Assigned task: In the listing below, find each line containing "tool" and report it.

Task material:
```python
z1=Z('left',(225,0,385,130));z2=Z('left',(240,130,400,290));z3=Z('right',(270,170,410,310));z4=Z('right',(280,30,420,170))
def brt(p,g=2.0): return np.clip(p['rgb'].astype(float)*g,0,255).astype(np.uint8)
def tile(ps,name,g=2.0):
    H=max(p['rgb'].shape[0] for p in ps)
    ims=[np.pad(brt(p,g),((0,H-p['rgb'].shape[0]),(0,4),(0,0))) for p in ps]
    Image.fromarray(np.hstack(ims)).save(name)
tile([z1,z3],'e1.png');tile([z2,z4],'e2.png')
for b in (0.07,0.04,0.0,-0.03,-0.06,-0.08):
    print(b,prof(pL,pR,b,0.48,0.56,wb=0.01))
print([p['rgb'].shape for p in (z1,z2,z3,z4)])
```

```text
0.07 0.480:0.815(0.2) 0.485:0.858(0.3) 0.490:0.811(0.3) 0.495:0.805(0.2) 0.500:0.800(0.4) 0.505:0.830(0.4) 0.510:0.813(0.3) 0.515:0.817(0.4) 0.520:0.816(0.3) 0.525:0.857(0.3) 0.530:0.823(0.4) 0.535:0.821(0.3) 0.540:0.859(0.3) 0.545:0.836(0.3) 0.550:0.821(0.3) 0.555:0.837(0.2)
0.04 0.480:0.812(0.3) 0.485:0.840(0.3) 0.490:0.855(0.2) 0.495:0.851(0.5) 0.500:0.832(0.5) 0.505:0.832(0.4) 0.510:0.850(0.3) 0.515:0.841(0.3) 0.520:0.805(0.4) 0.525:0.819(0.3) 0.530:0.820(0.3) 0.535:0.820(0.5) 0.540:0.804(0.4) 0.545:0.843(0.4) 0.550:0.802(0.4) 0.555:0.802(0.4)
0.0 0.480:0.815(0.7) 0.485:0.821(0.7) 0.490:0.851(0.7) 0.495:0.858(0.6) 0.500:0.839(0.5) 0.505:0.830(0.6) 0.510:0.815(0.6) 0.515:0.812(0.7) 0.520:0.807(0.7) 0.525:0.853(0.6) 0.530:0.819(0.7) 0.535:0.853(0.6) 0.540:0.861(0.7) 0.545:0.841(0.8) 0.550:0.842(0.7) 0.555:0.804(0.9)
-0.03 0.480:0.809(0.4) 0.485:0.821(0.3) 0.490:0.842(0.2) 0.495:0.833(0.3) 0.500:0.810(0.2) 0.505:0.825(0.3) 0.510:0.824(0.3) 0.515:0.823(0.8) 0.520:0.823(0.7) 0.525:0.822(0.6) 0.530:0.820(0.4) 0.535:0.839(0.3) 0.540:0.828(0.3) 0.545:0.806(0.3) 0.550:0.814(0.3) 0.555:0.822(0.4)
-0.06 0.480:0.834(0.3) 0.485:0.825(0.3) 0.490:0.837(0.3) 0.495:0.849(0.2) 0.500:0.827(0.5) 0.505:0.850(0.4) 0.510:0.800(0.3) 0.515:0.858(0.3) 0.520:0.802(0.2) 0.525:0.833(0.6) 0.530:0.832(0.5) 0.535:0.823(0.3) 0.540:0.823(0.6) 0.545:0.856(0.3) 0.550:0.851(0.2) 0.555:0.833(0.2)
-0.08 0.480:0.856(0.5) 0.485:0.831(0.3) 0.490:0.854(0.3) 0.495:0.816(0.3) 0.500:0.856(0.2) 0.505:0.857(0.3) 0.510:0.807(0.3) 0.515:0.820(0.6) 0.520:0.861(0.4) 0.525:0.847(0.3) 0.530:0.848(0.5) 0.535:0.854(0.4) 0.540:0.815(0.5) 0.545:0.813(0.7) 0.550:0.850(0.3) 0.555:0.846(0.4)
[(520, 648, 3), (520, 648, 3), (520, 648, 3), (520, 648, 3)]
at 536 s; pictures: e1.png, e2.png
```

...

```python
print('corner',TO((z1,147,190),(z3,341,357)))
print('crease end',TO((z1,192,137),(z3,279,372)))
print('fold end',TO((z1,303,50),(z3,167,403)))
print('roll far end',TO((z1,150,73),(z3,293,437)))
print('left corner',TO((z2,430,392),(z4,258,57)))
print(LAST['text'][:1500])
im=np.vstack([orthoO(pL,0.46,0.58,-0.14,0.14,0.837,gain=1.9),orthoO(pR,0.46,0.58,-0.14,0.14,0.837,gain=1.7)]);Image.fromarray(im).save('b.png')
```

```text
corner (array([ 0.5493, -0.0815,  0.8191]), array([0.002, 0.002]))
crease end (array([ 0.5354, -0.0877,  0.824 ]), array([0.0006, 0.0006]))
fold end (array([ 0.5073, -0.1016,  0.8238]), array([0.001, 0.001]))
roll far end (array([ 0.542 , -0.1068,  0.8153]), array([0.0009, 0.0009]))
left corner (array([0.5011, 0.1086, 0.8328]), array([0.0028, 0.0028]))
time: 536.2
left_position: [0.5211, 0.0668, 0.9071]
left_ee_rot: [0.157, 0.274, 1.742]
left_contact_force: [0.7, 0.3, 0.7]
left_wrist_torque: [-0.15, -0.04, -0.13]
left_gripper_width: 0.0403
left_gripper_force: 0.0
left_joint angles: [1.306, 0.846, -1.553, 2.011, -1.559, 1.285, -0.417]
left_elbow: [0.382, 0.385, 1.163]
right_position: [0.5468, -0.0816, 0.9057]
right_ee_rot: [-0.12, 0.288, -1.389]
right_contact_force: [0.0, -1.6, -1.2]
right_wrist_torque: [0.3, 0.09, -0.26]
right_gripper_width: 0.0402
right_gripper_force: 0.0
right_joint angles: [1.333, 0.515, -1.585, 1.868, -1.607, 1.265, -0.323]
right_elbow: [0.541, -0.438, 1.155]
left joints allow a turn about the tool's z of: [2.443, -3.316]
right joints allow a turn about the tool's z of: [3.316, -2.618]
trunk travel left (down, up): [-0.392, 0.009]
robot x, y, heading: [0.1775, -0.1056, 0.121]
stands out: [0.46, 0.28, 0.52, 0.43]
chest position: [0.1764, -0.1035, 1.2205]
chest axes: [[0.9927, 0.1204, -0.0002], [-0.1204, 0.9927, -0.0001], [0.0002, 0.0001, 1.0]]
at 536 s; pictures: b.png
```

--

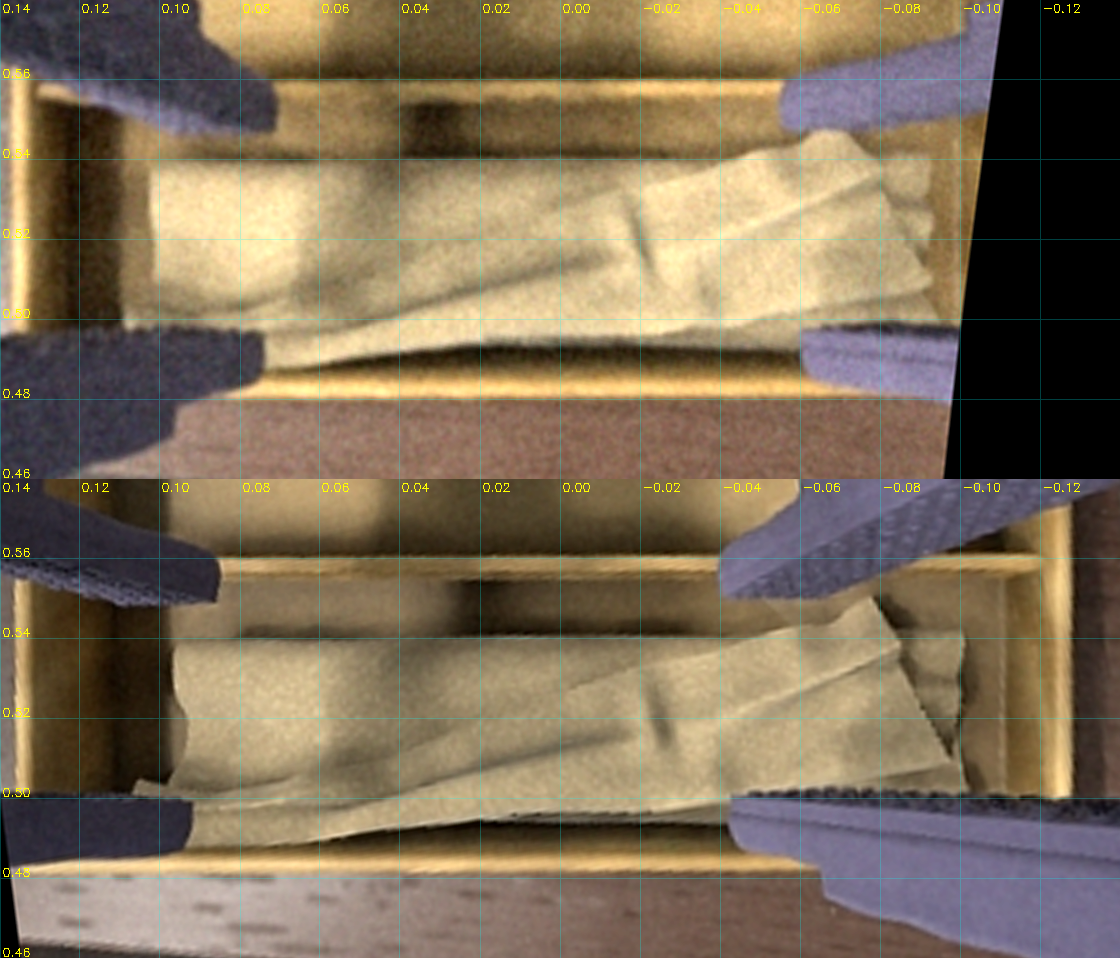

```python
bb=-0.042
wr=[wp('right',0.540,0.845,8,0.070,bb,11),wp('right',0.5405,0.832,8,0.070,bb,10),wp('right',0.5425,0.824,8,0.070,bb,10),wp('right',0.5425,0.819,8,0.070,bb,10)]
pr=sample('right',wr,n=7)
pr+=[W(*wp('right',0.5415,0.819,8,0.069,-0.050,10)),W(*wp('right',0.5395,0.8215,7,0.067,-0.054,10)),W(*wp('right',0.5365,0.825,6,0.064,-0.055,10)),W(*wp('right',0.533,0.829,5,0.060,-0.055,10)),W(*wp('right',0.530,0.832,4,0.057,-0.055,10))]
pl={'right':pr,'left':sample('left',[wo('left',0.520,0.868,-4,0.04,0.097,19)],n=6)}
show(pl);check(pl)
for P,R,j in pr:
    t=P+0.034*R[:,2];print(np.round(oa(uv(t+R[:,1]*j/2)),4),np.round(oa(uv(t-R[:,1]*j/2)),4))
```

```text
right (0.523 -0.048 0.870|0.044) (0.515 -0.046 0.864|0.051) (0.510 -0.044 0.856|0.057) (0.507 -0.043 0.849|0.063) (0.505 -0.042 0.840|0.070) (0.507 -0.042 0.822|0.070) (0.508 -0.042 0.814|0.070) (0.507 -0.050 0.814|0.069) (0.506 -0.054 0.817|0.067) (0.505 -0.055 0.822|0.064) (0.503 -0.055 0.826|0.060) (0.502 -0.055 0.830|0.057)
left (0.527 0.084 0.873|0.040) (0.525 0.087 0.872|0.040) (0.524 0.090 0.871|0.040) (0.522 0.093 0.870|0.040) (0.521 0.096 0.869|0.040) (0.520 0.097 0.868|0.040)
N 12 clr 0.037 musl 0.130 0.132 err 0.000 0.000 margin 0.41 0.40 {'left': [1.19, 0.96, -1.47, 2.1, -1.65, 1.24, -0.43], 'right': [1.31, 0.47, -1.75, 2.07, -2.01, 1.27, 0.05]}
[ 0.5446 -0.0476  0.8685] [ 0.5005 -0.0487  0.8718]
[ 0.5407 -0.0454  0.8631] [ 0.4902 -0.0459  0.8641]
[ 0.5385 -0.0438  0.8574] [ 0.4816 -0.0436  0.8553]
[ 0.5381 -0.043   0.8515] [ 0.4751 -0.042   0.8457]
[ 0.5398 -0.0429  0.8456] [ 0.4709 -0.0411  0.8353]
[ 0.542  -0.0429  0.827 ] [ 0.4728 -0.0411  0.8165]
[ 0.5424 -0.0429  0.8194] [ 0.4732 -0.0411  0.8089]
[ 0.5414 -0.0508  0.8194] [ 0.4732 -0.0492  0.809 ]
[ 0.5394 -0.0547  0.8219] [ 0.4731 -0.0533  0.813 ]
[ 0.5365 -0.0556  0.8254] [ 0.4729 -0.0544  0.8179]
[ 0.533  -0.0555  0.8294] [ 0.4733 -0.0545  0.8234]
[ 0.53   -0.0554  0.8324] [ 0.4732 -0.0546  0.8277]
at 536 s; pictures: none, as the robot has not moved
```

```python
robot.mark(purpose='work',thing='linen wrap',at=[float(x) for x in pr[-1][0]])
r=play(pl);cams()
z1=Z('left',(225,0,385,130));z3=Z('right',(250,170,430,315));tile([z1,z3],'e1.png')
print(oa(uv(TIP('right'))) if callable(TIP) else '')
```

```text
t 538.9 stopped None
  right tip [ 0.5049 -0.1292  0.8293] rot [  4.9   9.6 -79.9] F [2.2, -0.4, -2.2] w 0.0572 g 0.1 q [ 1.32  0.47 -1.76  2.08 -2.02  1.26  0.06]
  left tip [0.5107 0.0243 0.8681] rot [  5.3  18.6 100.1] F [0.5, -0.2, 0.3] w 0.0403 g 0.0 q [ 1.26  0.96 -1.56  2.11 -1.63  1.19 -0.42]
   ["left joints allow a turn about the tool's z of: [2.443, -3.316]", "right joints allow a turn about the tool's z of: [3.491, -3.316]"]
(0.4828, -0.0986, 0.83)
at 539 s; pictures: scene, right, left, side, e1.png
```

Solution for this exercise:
left joints allow a turn about the tool's z of: [2.443, -3.316]
right joints allow a turn about the tool's z of: [3.316, -2.618]
   ["left joints allow a turn about the tool's z of: [2.443, -3.316]", "right joints allow a turn about the tool's z of: [3.491, -3.316]"]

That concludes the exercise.